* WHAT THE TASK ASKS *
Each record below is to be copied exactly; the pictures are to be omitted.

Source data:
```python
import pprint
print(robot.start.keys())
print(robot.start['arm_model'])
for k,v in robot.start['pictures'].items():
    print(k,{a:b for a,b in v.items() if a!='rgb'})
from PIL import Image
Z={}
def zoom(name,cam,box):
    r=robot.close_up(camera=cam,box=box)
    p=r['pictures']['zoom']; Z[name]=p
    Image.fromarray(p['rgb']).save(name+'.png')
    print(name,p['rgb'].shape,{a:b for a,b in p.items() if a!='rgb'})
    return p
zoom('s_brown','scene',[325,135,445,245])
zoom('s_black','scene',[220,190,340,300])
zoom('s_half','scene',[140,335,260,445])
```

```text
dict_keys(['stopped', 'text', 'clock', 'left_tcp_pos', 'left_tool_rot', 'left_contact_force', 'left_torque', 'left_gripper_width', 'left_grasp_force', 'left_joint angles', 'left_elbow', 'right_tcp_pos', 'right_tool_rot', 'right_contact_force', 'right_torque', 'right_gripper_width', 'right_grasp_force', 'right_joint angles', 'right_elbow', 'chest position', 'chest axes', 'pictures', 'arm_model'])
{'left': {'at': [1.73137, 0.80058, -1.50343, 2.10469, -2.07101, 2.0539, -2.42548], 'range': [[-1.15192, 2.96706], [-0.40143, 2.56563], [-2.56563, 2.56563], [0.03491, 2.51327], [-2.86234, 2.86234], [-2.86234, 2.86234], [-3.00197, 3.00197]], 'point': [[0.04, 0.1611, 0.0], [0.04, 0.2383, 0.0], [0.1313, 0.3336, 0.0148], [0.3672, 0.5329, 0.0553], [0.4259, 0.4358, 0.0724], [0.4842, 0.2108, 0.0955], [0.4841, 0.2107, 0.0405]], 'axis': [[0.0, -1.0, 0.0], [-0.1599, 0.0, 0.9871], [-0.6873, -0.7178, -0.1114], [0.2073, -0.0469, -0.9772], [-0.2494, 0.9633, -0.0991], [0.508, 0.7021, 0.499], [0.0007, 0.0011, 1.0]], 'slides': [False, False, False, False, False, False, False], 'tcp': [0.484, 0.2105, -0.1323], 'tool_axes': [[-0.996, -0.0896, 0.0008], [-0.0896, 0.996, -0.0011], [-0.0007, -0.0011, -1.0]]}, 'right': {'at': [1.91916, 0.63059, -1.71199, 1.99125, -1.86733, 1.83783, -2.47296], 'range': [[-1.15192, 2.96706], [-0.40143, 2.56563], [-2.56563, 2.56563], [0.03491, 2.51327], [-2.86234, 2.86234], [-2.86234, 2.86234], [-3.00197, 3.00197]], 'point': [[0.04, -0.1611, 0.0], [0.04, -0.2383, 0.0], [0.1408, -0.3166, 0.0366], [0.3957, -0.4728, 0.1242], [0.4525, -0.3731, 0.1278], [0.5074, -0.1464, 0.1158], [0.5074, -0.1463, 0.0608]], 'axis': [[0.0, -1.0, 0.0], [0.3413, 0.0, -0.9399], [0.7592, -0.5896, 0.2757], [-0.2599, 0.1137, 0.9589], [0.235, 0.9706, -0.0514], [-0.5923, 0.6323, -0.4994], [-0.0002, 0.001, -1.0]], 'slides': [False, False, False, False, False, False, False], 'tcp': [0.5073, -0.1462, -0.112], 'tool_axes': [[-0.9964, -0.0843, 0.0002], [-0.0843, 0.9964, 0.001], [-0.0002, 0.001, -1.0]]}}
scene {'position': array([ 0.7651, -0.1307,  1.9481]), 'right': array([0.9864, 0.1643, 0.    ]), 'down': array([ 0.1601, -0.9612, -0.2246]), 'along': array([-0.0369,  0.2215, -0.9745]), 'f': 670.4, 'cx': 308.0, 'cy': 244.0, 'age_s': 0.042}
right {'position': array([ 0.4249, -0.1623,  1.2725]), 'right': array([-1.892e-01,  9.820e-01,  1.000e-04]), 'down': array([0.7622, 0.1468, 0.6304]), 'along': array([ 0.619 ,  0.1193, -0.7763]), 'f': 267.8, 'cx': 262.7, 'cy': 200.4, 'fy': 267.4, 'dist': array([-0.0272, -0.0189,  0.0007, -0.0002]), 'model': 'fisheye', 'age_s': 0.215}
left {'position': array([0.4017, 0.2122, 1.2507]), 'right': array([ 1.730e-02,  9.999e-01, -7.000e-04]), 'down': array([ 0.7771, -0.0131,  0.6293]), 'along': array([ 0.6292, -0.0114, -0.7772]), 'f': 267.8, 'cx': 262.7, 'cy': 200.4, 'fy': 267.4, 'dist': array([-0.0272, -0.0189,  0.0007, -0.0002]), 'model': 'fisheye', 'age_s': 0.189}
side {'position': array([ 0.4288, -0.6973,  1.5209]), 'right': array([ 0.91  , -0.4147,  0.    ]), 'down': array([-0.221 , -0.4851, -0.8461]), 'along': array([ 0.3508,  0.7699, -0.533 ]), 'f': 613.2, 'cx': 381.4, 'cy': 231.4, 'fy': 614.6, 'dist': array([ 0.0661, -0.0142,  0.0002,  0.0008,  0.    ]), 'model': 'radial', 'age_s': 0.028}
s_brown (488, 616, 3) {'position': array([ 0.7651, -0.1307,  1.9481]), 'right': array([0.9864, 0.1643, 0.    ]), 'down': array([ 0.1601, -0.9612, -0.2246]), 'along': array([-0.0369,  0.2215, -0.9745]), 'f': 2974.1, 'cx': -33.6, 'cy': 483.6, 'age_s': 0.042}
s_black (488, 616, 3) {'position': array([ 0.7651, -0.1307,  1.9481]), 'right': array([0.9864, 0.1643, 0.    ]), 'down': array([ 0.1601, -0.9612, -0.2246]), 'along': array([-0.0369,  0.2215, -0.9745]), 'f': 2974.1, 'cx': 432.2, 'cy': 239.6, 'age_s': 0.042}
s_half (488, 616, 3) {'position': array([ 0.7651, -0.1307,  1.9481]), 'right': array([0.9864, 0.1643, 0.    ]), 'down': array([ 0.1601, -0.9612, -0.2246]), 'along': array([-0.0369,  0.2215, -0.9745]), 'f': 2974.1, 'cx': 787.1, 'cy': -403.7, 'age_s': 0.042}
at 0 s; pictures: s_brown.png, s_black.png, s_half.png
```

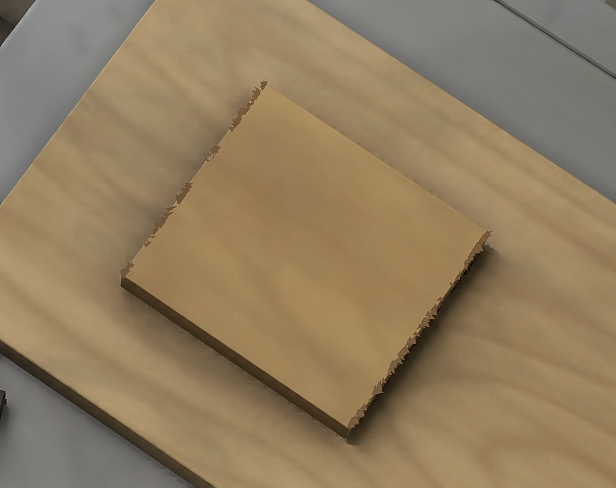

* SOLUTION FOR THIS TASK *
```python
import pprint
print(robot.start.keys())
print(robot.start['arm_model'])
for k,v in robot.start['pictures'].items():
    print(k,{a:b for a,b in v.items() if a!='rgb'})
from PIL import Image
Z={}
def zoom(name,cam,box):
    r=robot.close_up(camera=cam,box=box)
    p=r['pictures']['zoom']; Z[name]=p
    Image.fromarray(p['rgb']).save(name+'.png')
    print(name,p['rgb'].shape,{a:b for a,b in p.items() if a!='rgb'})
    return p
zoom('s_brown','scene',[325,135,445,245])
zoom('s_black','scene',[220,190,340,300])
zoom('s_half','scene',[140,335,260,445])
```

```text
dict_keys(['stopped', 'text', 'clock', 'left_tcp_pos', 'left_tool_rot', 'left_contact_force', 'left_torque', 'left_gripper_width', 'left_grasp_force', 'left_joint angles', 'left_elbow', 'right_tcp_pos', 'right_tool_rot', 'right_contact_force', 'right_torque', 'right_gripper_width', 'right_grasp_force', 'right_joint angles', 'right_elbow', 'chest position', 'chest axes', 'pictures', 'arm_model'])
{'left': {'at': [1.73137, 0.80058, -1.50343, 2.10469, -2.07101, 2.0539, -2.42548], 'range': [[-1.15192, 2.96706], [-0.40143, 2.56563], [-2.56563, 2.56563], [0.03491, 2.51327], [-2.86234, 2.86234], [-2.86234, 2.86234], [-3.00197, 3.00197]], 'point': [[0.04, 0.1611, 0.0], [0.04, 0.2383, 0.0], [0.1313, 0.3336, 0.0148], [0.3672, 0.5329, 0.0553], [0.4259, 0.4358, 0.0724], [0.4842, 0.2108, 0.0955], [0.4841, 0.2107, 0.0405]], 'axis': [[0.0, -1.0, 0.0], [-0.1599, 0.0, 0.9871], [-0.6873, -0.7178, -0.1114], [0.2073, -0.0469, -0.9772], [-0.2494, 0.9633, -0.0991], [0.508, 0.7021, 0.499], [0.0007, 0.0011, 1.0]], 'slides': [False, False, False, False, False, False, False], 'tcp': [0.484, 0.2105, -0.1323], 'tool_axes': [[-0.996, -0.0896, 0.0008], [-0.0896, 0.996, -0.0011], [-0.0007, -0.0011, -1.0]]}, 'right': {'at': [1.91916, 0.63059, -1.71199, 1.99125, -1.86733, 1.83783, -2.47296], 'range': [[-1.15192, 2.96706], [-0.40143, 2.56563], [-2.56563, 2.56563], [0.03491, 2.51327], [-2.86234, 2.86234], [-2.86234, 2.86234], [-3.00197, 3.00197]], 'point': [[0.04, -0.1611, 0.0], [0.04, -0.2383, 0.0], [0.1408, -0.3166, 0.0366], [0.3957, -0.4728, 0.1242], [0.4525, -0.3731, 0.1278], [0.5074, -0.1464, 0.1158], [0.5074, -0.1463, 0.0608]], 'axis': [[0.0, -1.0, 0.0], [0.3413, 0.0, -0.9399], [0.7592, -0.5896, 0.2757], [-0.2599, 0.1137, 0.9589], [0.235, 0.9706, -0.0514], [-0.5923, 0.6323, -0.4994], [-0.0002, 0.001, -1.0]], 'slides': [False, False, False, False, False, False, False], 'tcp': [0.5073, -0.1462, -0.112], 'tool_axes': [[-0.9964, -0.0843, 0.0002], [-0.0843, 0.9964, 0.001], [-0.0002, 0.001, -1.0]]}}
scene {'position': array([ 0.7651, -0.1307,  1.9481]), 'right': array([0.9864, 0.1643, 0.    ]), 'down': array([ 0.1601, -0.9612, -0.2246]), 'along': array([-0.0369,  0.2215, -0.9745]), 'f': 670.4, 'cx': 308.0, 'cy': 244.0, 'age_s': 0.042}
right {'position': array([ 0.4249, -0.1623,  1.2725]), 'right': array([-1.892e-01,  9.820e-01,  1.000e-04]), 'down': array([0.7622, 0.1468, 0.6304]), 'along': array([ 0.619 ,  0.1193, -0.7763]), 'f': 267.8, 'cx': 262.7, 'cy': 200.4, 'fy': 267.4, 'dist': array([-0.0272, -0.0189,  0.0007, -0.0002]), 'model': 'fisheye', 'age_s': 0.215}
left {'position': array([0.4017, 0.2122, 1.2507]), 'right': array([ 1.730e-02,  9.999e-01, -7.000e-04]), 'down': array([ 0.7771, -0.0131,  0.6293]), 'along': array([ 0.6292, -0.0114, -0.7772]), 'f': 267.8, 'cx': 262.7, 'cy': 200.4, 'fy': 267.4, 'dist': array([-0.0272, -0.0189,  0.0007, -0.0002]), 'model': 'fisheye', 'age_s': 0.189}
side {'position': array([ 0.4288, -0.6973,  1.5209]), 'right': array([ 0.91  , -0.4147,  0.    ]), 'down': array([-0.221 , -0.4851, -0.8461]), 'along': array([ 0.3508,  0.7699, -0.533 ]), 'f': 613.2, 'cx': 381.4, 'cy': 231.4, 'fy': 614.6, 'dist': array([ 0.0661, -0.0142,  0.0002,  0.0008,  0.    ]), 'model': 'radial', 'age_s': 0.028}
s_brown (488, 616, 3) {'position': array([ 0.7651, -0.1307,  1.9481]), 'right': array([0.9864, 0.1643, 0.    ]), 'down': array([ 0.1601, -0.9612, -0.2246]), 'along': array([-0.0369,  0.2215, -0.9745]), 'f': 2974.1, 'cx': -33.6, 'cy': 483.6, 'age_s': 0.042}
s_black (488, 616, 3) {'position': array([ 0.7651, -0.1307,  1.9481]), 'right': array([0.9864, 0.1643, 0.    ]), 'down': array([ 0.1601, -0.9612, -0.2246]), 'along': array([-0.0369,  0.2215, -0.9745]), 'f': 2974.1, 'cx': 432.2, 'cy': 239.6, 'age_s': 0.042}
s_half (488, 616, 3) {'position': array([ 0.7651, -0.1307,  1.9481]), 'right': array([0.9864, 0.1643, 0.    ]), 'down': array([ 0.1601, -0.9612, -0.2246]), 'along': array([-0.0369,  0.2215, -0.9745]), 'f': 2974.1, 'cx': 787.1, 'cy': -403.7, 'age_s': 0.042}
at 0 s; pictures: s_brown.png, s_black.png, s_half.png
```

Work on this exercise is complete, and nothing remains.